Sacco, tra le altre cose, dovrà risarcire per danni, da quantificare successivamente, la Misericordia nazionale e quella interregionale di Calabria e Basilicata. Oggi è detenuto al carcere duro dentro Rebibbia, poiché è ritenuto il tassello che teneva i rapporti con le istituzioni e che ha permesso alla cosca di accedere ai fondi pubblici.

Tra i soggetti coinvolti nell’inchiesta anche l’ex parroco della chiesa di Maria Assunta di Isola Capo Rizzuto Edoardo Scordio che però ha scelto di essere processato con il rito ordinario, insieme ad altri 37 soggetti.

 

Il meccanismo funzionava pressappoco così. La cosca Arena riusciva tramite Sacco e Misericordia ad aggiudicarsi gli appalti indetti dalla prefettura di Crotone per le forniture dei servizi di ristorazione al centro di accoglienza di Isola Capo Rizzuto e di Lampedusa. Gli appalti andavano poi in affidamento a imprese appositamente costruite dagli Arena e da altre famiglie di ‘ndrangheta che gestivano il catering e la mensa. Il grosso degli introiti si muoveva lì. Un cibo di qualità!

All’esplosione del caso è stato proprio il capo della procura di Catanzaro Nicola Gratteri a parlarne: “Indagando sulla famiglia Arena siamo arrivati all’interno del Cara di Isola Capo Rizzuto. All’interno sono successe cose veramente tristi: un giorno sono arrivati 250 pasti per 500 migranti. Ebbene 250 persone hanno mangiato il giorno dopo. Non solo era poco, ma solitamente era un cibo che si dà ai maiali. Questi si arricchiscono sulle spalle dei migranti. Questa è un’indagine che abbraccia quasi 10 anni di malaffare all’interno del Cara gestito in modo mafioso dalla famiglia Arena”. “Il Centro di accoglienza e la Misericordia sono il bancomat della ‘ndrangheta”, aveva spiegato senza tanti giri di parole il generale Giuseppe Governale, comandante del Ros dei carabinieri, secondo il quale la cosca Arena aveva scelto i suoi uomini: “E tra questi ci sono Sacco e il prete Scordio”.

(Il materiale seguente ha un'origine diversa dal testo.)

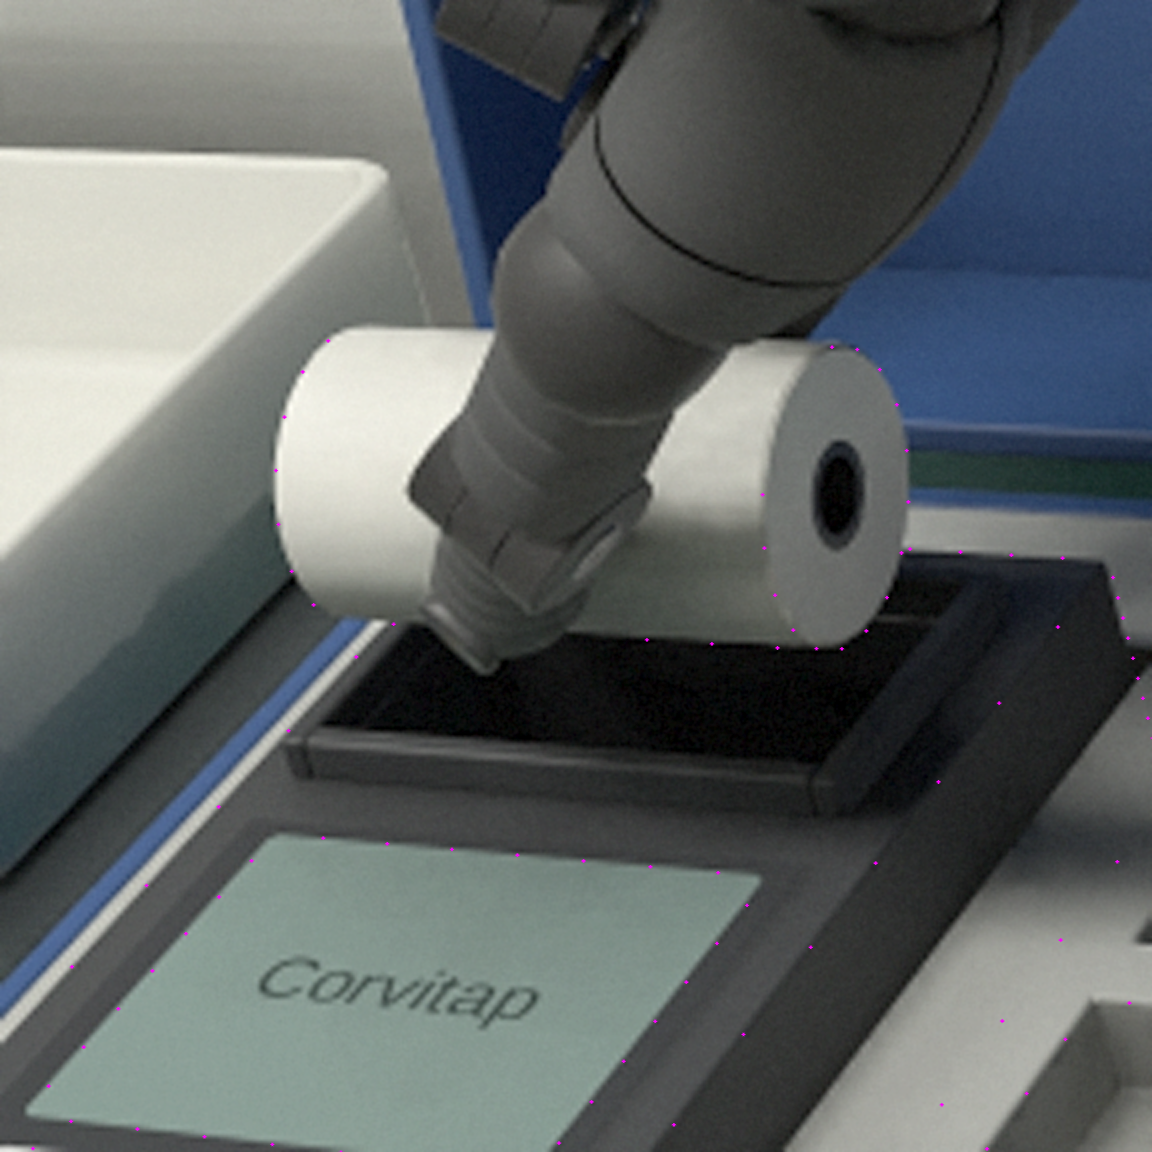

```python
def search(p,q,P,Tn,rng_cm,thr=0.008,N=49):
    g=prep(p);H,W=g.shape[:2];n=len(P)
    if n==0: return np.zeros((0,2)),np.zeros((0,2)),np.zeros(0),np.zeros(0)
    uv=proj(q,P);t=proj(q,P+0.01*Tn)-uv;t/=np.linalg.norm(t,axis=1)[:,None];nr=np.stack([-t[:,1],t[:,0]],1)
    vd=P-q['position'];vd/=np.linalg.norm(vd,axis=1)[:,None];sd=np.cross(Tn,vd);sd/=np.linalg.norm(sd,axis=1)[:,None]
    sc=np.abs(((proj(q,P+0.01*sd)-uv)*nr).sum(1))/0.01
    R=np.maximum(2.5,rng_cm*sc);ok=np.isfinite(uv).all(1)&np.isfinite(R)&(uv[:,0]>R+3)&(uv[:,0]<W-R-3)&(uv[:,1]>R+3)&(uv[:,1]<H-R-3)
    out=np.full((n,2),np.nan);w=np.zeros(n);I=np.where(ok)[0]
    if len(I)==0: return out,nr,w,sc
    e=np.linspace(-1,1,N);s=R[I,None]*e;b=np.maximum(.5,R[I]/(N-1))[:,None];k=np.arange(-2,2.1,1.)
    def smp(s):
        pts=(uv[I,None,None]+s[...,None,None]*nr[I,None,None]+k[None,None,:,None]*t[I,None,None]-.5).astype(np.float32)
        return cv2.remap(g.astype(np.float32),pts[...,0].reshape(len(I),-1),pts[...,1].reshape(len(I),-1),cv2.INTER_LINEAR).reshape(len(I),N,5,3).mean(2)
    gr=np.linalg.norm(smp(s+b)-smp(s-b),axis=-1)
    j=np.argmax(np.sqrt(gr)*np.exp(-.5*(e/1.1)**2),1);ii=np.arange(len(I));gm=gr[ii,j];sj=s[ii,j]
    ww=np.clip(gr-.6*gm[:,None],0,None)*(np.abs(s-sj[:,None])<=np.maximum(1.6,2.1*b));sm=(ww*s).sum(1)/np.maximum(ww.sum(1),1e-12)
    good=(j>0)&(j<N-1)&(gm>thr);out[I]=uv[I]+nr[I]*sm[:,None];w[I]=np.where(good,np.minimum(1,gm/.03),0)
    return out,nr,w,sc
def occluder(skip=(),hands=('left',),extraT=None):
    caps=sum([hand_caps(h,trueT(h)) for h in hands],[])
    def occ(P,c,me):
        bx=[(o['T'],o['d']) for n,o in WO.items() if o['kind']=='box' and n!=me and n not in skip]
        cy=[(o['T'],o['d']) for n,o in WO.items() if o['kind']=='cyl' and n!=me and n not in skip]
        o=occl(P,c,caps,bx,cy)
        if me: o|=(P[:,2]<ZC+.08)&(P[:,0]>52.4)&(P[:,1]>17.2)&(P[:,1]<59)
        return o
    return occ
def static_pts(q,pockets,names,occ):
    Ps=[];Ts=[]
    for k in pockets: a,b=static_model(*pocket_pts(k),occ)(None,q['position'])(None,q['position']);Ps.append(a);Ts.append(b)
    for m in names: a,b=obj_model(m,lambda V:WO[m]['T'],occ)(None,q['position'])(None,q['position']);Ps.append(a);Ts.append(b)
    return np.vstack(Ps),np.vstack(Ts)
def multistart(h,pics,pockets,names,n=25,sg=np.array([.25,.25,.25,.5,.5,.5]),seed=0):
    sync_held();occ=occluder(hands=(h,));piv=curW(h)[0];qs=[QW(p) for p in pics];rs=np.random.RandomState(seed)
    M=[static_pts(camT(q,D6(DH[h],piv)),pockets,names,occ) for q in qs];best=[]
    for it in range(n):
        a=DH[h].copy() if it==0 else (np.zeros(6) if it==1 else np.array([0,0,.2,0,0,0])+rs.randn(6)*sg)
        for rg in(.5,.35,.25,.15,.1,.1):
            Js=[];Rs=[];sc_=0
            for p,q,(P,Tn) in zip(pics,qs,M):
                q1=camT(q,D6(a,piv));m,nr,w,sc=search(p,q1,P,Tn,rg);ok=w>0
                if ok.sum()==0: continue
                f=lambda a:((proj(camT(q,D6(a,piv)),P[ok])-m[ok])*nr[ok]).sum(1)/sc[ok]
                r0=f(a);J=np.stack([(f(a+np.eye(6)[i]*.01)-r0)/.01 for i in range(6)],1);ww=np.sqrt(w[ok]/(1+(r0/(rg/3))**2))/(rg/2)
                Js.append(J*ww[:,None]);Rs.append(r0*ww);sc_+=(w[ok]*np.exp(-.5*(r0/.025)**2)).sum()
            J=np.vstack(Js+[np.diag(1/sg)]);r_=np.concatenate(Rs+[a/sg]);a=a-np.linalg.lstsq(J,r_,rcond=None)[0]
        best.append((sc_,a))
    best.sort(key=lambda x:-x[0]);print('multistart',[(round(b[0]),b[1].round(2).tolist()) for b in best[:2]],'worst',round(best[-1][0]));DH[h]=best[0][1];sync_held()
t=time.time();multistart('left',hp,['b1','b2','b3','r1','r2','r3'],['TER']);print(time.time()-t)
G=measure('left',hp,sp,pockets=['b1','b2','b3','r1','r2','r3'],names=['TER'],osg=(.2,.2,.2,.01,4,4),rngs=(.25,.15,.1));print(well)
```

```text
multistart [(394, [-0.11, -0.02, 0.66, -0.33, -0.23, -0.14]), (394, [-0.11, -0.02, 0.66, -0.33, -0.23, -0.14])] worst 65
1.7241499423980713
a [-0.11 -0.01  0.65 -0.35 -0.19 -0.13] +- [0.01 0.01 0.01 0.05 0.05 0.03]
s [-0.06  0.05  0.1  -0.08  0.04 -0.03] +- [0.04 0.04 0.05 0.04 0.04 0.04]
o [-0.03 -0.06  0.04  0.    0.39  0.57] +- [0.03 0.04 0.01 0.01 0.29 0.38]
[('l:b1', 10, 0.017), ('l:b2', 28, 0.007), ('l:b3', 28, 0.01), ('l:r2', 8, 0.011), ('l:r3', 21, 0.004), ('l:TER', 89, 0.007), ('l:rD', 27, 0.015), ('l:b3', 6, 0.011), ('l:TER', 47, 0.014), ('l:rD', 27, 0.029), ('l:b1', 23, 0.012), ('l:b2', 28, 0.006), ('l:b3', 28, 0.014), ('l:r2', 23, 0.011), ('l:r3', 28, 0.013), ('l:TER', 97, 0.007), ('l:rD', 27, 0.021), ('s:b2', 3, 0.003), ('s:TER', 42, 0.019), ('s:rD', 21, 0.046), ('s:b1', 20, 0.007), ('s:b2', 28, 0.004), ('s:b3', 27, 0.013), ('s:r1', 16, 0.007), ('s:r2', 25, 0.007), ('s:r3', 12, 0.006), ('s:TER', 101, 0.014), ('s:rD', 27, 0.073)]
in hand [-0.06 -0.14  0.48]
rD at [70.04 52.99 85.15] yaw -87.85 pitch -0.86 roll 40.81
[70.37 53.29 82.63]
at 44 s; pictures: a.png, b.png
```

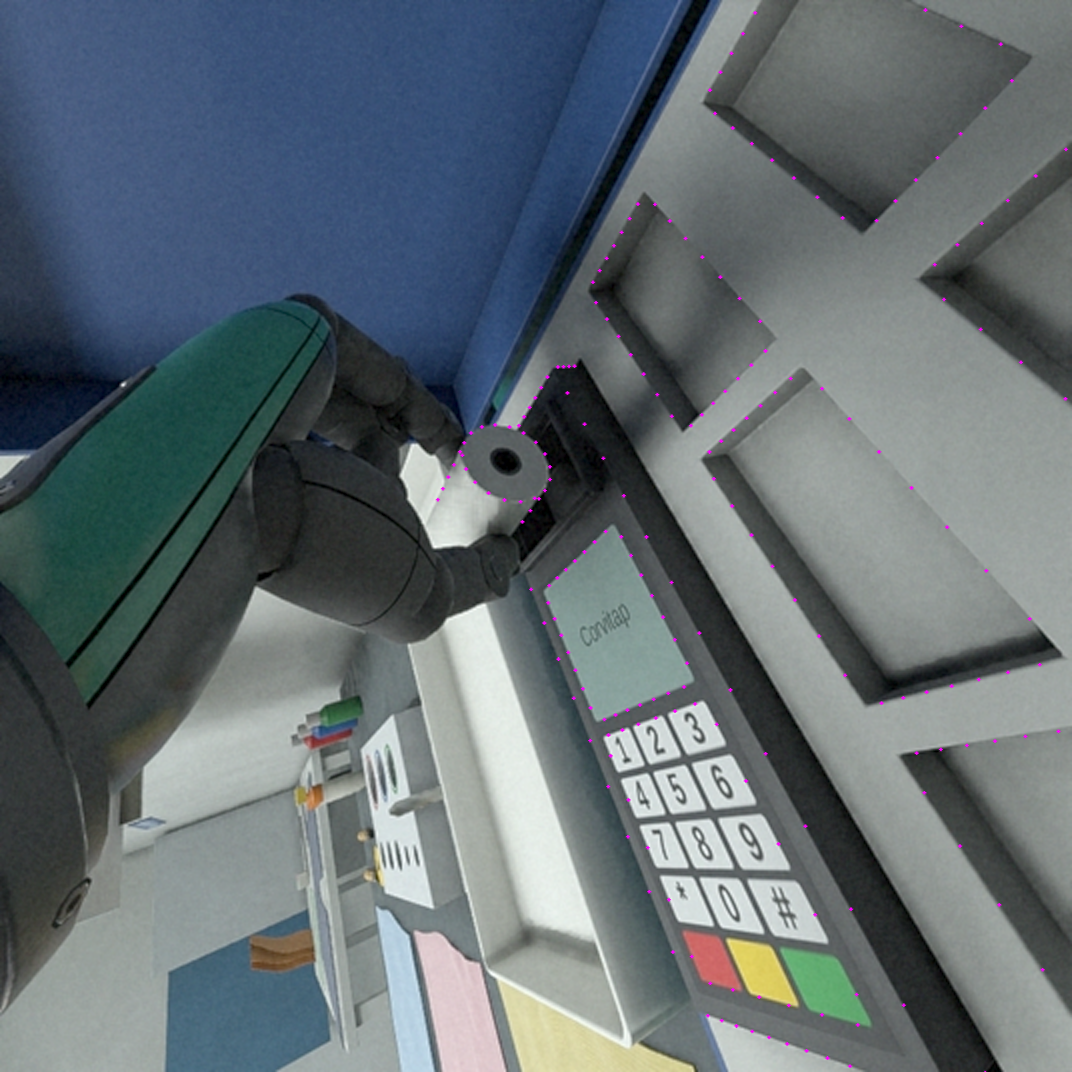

La condanna più alta alla fine è stata inflitta a Pasquale Arena, 20 anni e 2 mesi, ma non sono da meno quelle a 20 anni per ognuno impartite ai cugini Antonio e Ferdinando Poerio, titolari della società di catering Quadrifoglio, che offriva il suo servizio al Cara, mentre a Giuseppe Arena e a Paolo Lentini sono stati inflitti 16 anni e 4 mesi ciascuno.

 

Un rete criminale diffusa che ricadeva su tutto l’indotto locale.

Infatti, come ha più volte raccontato il cronista de Il Quotidiano del Sud Antonio Anastasi, la cosca sarebbe stata diretta, nella fase focalizzata dall’inchiesta, da Paolo Lentini, che gestiva la raccolta delle estorsioni agli imprenditori, specie quelli turistici, incamerava i proventi illeciti e li distribuiva ai rappresentanti delle varie famiglie che compongono la galassia della ‘ndrangheta di Isola Capo Rizzuto.

La cosca aveva un ruolo così imponente da risultare anche dominante nel settore scommesse con due  imprese che avevano monopolizzato il settore anche se il business più importante era i migranti.